Tribunal Administratif de Strasbourg — Décision N° TA67-2507781

lundi 27 octobre 2025

JuridictionTribunal Administratif de Strasbourg
SectionTribunal Administratif de Strasbourg
N° DossierTA67-2507781
TypeDécision
RecoursPlein contentieux
Avocat requérantCHEBBALE

Résumé IA

Le Tribunal Administratif de Strasbourg, statuant en référé sur le fondement de l'article L. 521-3 du code de justice administrative, a rejeté la demande de M. et Mme D... visant à obtenir du préfet du Bas-Rhin la remise d'un certificat médical vierge nécessaire à leur demande de titre de séjour pour raison médicale. Le juge a estimé que la condition d'urgence n'était pas satisfaite, la précarité des requérants découlant de leur maintien irrégulier sur le territoire et de leur non-exécution d'une obligation de quitter le territoire français, sans que l'absence du document ne fasse obstacle à une prise en charge médicale de leur enfant. Les requérants ont toutefois été admis au bénéfice de l'aide juridictionnelle provisoire.

Texte intégral

Vu la procédure suivante :

Par une requête et un mémoire, enregistrés respectivement le 18 septembre 2025 et le 2 octobre 2025, M. D... et Mme E..., représentés par Me Sandrine Chebbale, demandent au juge des référés, sur le fondement des dispositions de l’article L. 521-3 du code de justice administrative :

1°) d’admettre les requérants au bénéfice de l’aide juridictionnelle ;

2°) d’enjoindre à Monsieur le préfet du Bas-Rhin de remettre aux requérants un dossier comprenant une notice explicative les informant de la procédure à suivre et un certificat médical vierge dans les 48 heures suivant la notification de l’ordonnance et sous astreinte de 100 € par jours de retard ;

3°) de mettre à la charge de l’État la somme de 1 500 euros TTC en application des dispositions de l’article L. 761-1 du code de justice administrative et 37 de la loi du 10 juillet 1991.

Ils soutiennent que :
- la condition d’urgence est remplie, car l’admission des requérants au séjour n’est possible que si le certificat médical vierge leur est transmis par la préfecture ; les contrats de travail des requérants ont été suspendu à cause de leur situation irrégulière, ce qui les place dans une situation précaire ; leur fille cadette, qui a vu son état de santé se dégrader depuis le refus de renouvellement de l’autorisation provisoire de séjour et la prise de l’obligation de quitter le territoire français par la préfecture, nécessite une prise en charge médicale n’étant pas disponible en Géorgie et dont le défaut aurait des conséquences d’une exceptionnelle gravité ; l’obligation de quitter le territoire français concernant les requérants peut être mise en exécution, alors même qu’ils ont déposé une demande de titre en raison de circonstances nouvelles postérieures à l’obligation de quitter le territoire français ;
- la demande est utile, car les requérants se trouvent dans l’impossibilité d’obtenir un titre de séjour sans le certificat médical vierge demandé à la préfecture ;
- il n’est pas fait obstacle à une décision administrative, car la préfecture n’entend pas instruire ni statuer sur la demande.

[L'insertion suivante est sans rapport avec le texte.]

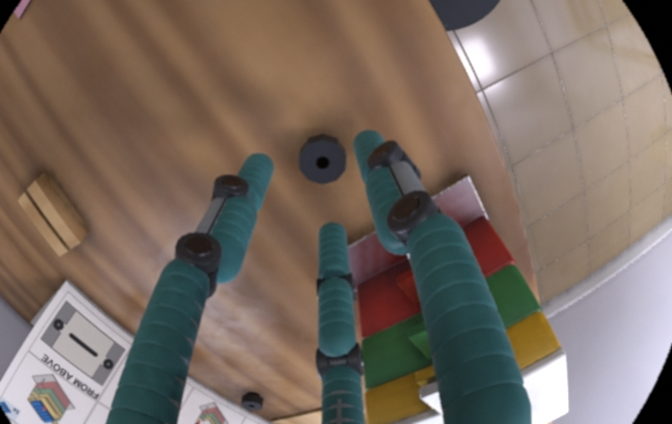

Par un mémoire en défense enregistré le 30 septembre 2025, conclut au rejet de la requête.

Il soutient que les moyens de la requête ne sont pas fondés et que notamment les conditions d’utilement et d’urgence ne sont pas remplies.

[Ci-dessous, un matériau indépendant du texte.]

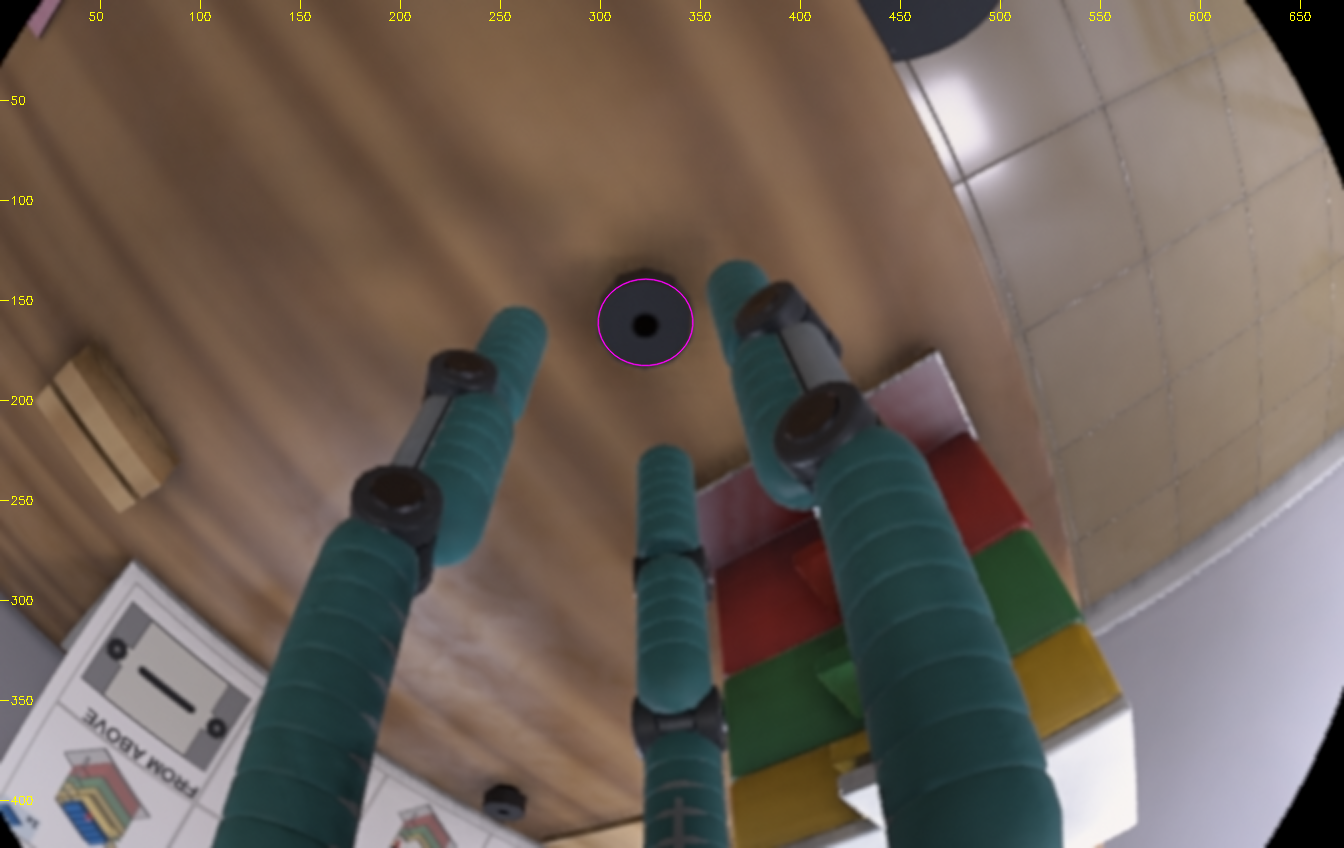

Vu les autres pièces du dossier.

Vu :
- le code de l’entrée et du séjour des étrangers et du droit d’asile ;
- la loi 91-647 du 10 juillet 1991 ;
- le code de justice administrative.

La présidente du tribunal a désigné M. C..., premier vice-président, pour statuer sur les demandes de référé.


Considérant ce qui suit :

Sur la demande d’aide juridictionnelle provisoire :

Aux termes de l’article 20 de la loi du 10 juillet 1991 relative à l’aide juridique : « Dans les cas d’urgence, sous réserve de l’application des règles relatives aux commissions ou désignations d’office, l’admission provisoire à l’aide juridictionnelle peut être prononcée par la juridiction compétente ou son président.
Il y a lieu en l’espèce, par application de ces dispositions, d’admettre les requérants à l’aide juridictionnelle provisoire.
Sur les autres conclusions :

Aux termes de l’article L.521-3 du code de justice administrative, « En cas d'urgence et sur simple requête qui sera recevable même en l'absence de décision administrative préalable, le juge des référés peut ordonner toutes autres mesures utiles sans faire obstacle à l'exécution d'aucune décision administrative ».

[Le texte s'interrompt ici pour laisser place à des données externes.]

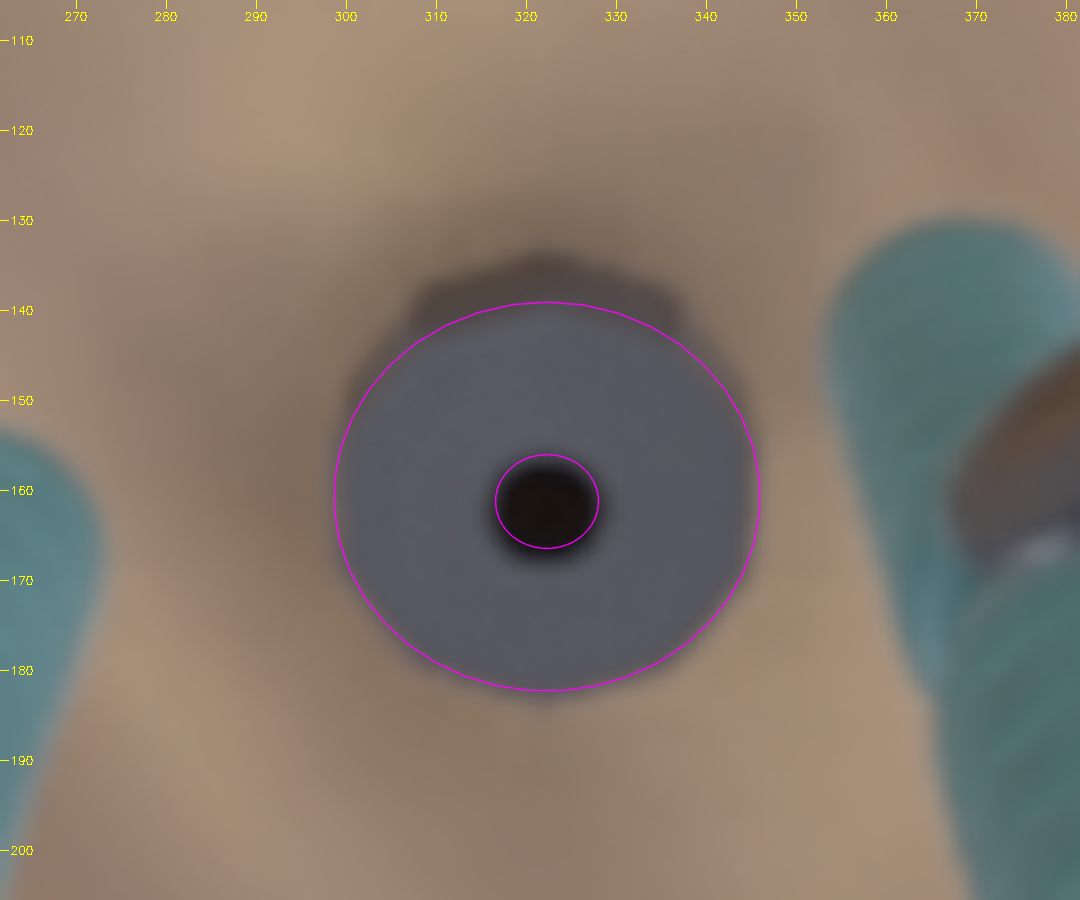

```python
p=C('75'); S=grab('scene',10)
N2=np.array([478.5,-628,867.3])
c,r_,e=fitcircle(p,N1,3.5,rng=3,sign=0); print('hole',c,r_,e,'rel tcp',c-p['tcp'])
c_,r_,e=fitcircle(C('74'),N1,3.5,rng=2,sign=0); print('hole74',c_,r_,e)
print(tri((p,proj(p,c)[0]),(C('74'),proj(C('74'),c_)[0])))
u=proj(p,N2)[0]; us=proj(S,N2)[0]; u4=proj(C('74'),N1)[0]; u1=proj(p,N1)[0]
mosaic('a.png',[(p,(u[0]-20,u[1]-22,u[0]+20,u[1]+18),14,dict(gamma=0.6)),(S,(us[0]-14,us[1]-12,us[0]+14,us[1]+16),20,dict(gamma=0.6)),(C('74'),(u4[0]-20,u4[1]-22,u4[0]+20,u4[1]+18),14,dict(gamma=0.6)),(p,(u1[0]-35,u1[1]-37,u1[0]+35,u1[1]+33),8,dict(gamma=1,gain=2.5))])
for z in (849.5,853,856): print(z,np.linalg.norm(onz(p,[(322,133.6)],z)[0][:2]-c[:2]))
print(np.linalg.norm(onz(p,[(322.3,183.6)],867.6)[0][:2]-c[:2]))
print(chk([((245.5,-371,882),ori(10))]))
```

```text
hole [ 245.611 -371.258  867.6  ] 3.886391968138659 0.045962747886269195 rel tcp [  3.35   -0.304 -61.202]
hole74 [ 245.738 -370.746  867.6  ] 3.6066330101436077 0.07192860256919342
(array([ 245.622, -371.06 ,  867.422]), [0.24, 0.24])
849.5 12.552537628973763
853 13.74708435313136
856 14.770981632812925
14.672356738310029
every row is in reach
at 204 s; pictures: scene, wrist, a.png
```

La condition d’urgence est en principe constatée dans le cas d’une demande de renouvellement de titre de séjour. Dans les autres cas, il appartient au requérant de justifier de circonstances particulières.

Pour demander au tribunal d’enjoindre au préfet du Bas-Rhin de lui transmettre un certificat médical vierge sur le fondement de l’article L.521-3 du code de justice administrative précité en vue de voir instruite leur demande tendant au bénéfice d’un titre de séjour,
M. D... et Mme E... se prévalent d’une situation d’urgence résultant de la nécessité d’obtenir le certificat médical vierge afin de poursuivre leurs démarches auprès de l’OFII, de leur situation de précarité, de leur crainte de voir l’obligation de quitter le territoire français (OQTF) dont ils font l’objet être exécutée et de la nécessité de la prise en charge médicale de leur fille.

Il résulte toutefois de l’instruction que la situation de précarité dont ils se prévalent tient essentiellement à la circonstance qu’ils se maintiennent irrégulièrement sur le territoire français depuis le rejet de leurs demandes d’asile et de titre de séjour et qu’ils n’ont pas déféré aux obligations de quitter le territoire français prises à leur encontre le 12 août 2024, dont la légalité a été confirmée par jugement du tribunal administratif de Strasbourg du 26 juin 2025. Ils ne font pas état d’éléments probants justifiant que leur demande soit examinée en priorité et l’absence de remise du kit médical ne fait pas, par elle-même, obstacle à une prise en charge médicale en France en cas de dégradation de l’état de santé de leur fille. Dès lors, la condition d’urgence qu’il y aurait à ordonner au préfet du Bas-Rhin de leur délivrer sans tarder les documents sollicités ne peut être regardée comme satisfaite.

Il résulte de ce qui précède que les conclusions présentées par M. D... et
Mme E... sur le fondement des dispositions de l’article L. 521-3 du code de justice administrative, doivent être rejetées et par voie de conséquence, les conclusions présentées au titre de l’article L. 761-1 du code de justice administrative et au titre de l’article 37 de la loi du 10 juillet 1991.

ORDONNE :

M. D... et Mme E... sont admis à l’aide juridictionnelle à titre provisoire.

Le surplus des conclusions de la requête est rejeté.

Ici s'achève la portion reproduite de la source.